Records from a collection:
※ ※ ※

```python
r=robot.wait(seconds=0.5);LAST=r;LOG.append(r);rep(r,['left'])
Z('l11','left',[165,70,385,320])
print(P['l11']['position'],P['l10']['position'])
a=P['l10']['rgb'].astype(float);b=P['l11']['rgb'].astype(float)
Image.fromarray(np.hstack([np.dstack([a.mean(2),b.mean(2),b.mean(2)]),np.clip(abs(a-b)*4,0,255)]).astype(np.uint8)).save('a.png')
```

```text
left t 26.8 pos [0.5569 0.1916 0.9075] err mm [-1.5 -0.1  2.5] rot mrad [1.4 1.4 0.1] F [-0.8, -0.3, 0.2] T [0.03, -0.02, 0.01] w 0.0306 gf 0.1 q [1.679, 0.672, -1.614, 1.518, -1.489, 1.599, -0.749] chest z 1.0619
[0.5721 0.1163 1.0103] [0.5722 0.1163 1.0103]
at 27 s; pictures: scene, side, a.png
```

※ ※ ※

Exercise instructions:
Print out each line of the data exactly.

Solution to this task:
```python
r=robot.wait(seconds=0.5);LAST=r;LOG.append(r);rep(r,['left'])
Z('l11','left',[165,70,385,320])
print(P['l11']['position'],P['l10']['position'])
a=P['l10']['rgb'].astype(float);b=P['l11']['rgb'].astype(float)
Image.fromarray(np.hstack([np.dstack([a.mean(2),b.mean(2),b.mean(2)]),np.clip(abs(a-b)*4,0,255)]).astype(np.uint8)).save('a.png')
```

```text
left t 26.8 pos [0.5569 0.1916 0.9075] err mm [-1.5 -0.1  2.5] rot mrad [1.4 1.4 0.1] F [-0.8, -0.3, 0.2] T [0.03, -0.02, 0.01] w 0.0306 gf 0.1 q [1.679, 0.672, -1.614, 1.518, -1.489, 1.599, -0.749] chest z 1.0619
[0.5721 0.1163 1.0103] [0.5722 0.1163 1.0103]
at 27 s; pictures: scene, side, a.png
```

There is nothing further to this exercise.